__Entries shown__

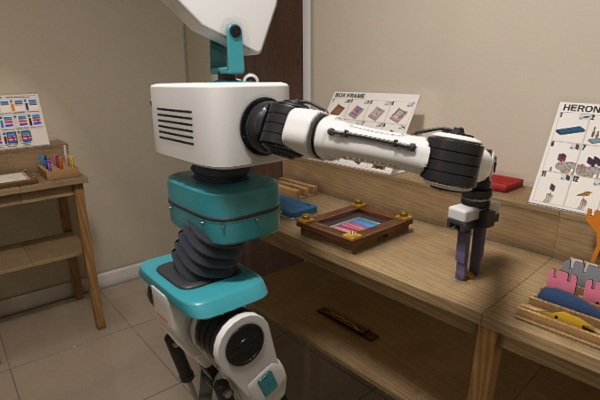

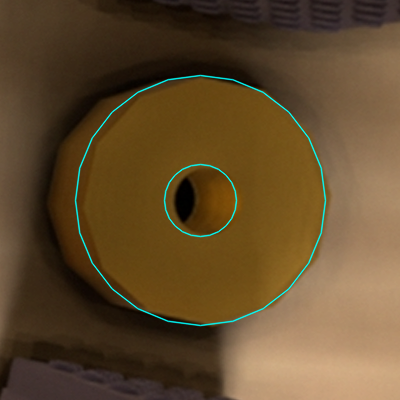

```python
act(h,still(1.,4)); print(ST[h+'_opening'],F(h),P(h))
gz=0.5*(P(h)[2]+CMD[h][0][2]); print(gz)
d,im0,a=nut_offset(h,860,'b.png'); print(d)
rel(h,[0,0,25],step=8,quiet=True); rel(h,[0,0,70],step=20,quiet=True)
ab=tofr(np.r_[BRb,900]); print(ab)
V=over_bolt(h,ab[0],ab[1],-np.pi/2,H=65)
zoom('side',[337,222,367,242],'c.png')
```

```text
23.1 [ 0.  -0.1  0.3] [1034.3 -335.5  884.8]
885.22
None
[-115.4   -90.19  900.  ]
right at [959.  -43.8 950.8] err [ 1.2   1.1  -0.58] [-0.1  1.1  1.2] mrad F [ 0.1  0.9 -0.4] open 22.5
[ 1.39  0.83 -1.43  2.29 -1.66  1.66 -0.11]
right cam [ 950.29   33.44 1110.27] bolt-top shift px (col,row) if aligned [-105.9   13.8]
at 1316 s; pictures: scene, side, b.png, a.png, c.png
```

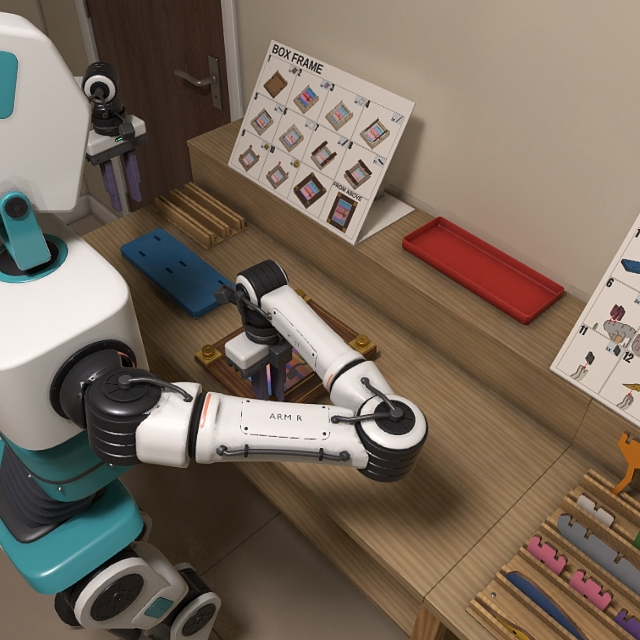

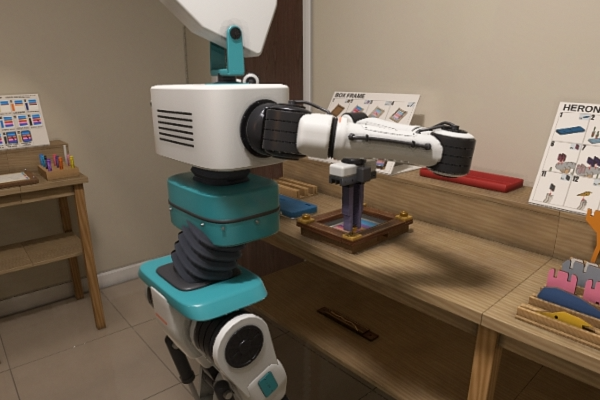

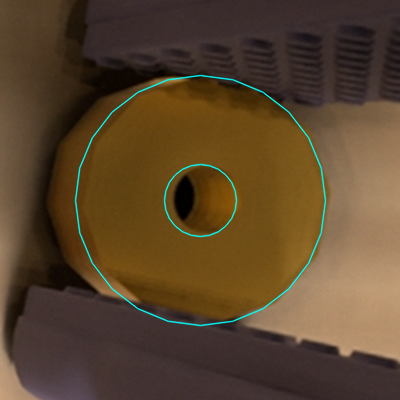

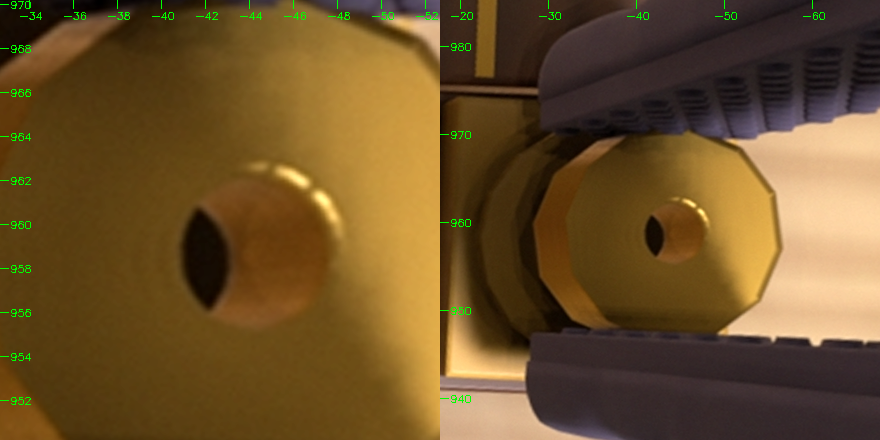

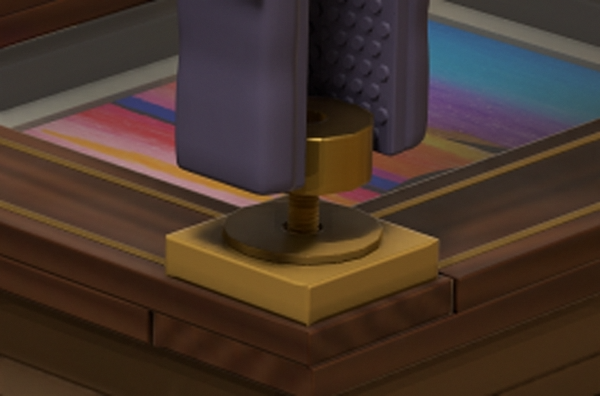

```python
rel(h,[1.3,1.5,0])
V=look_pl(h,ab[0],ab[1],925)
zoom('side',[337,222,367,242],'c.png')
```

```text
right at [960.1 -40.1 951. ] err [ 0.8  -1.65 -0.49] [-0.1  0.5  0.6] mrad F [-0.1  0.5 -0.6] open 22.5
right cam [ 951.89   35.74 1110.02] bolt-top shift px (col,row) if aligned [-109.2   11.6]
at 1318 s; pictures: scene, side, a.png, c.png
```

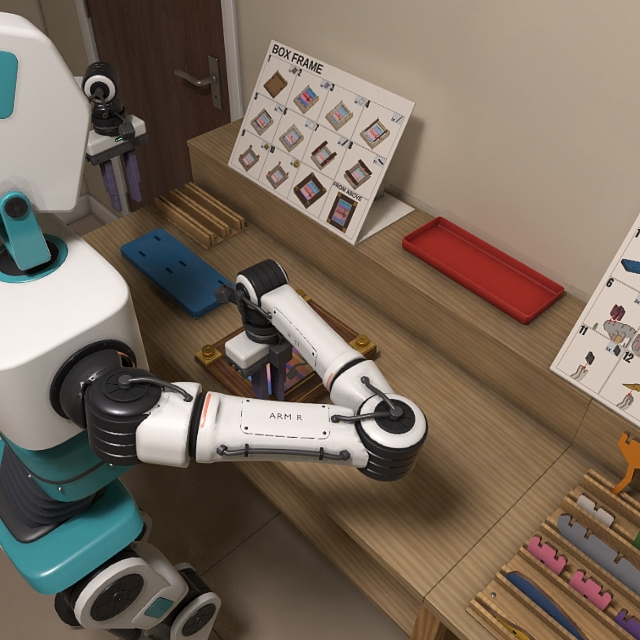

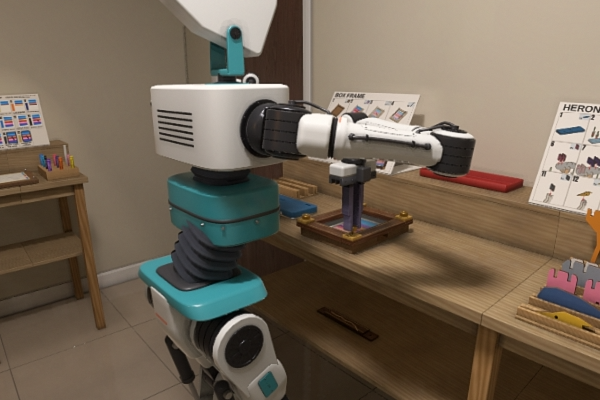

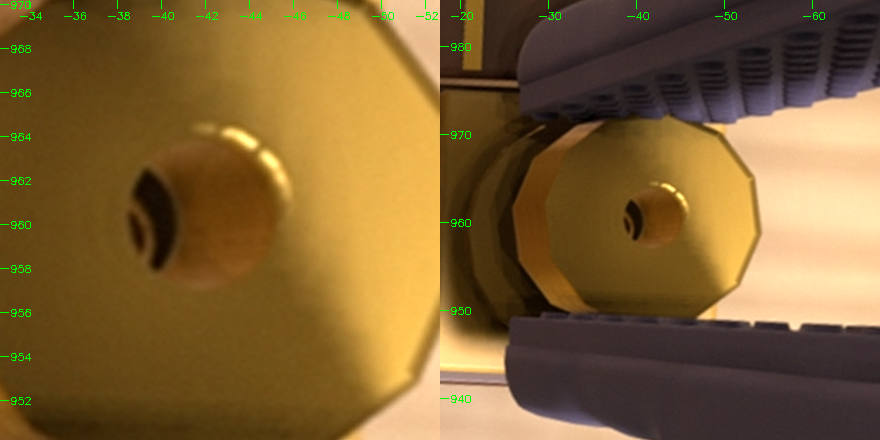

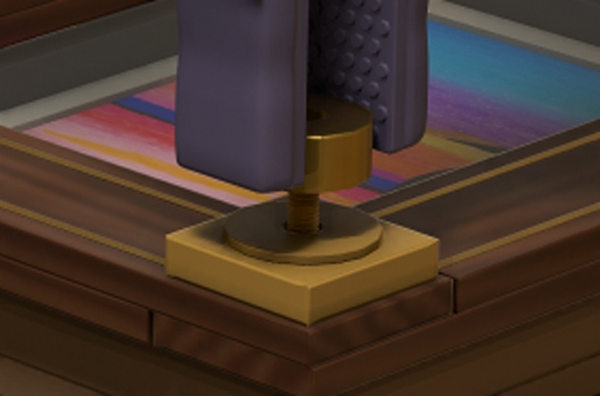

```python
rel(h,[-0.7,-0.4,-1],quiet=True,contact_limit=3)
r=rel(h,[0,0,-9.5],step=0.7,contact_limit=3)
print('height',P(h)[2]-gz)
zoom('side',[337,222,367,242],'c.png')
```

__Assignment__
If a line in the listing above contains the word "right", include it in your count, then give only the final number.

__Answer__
4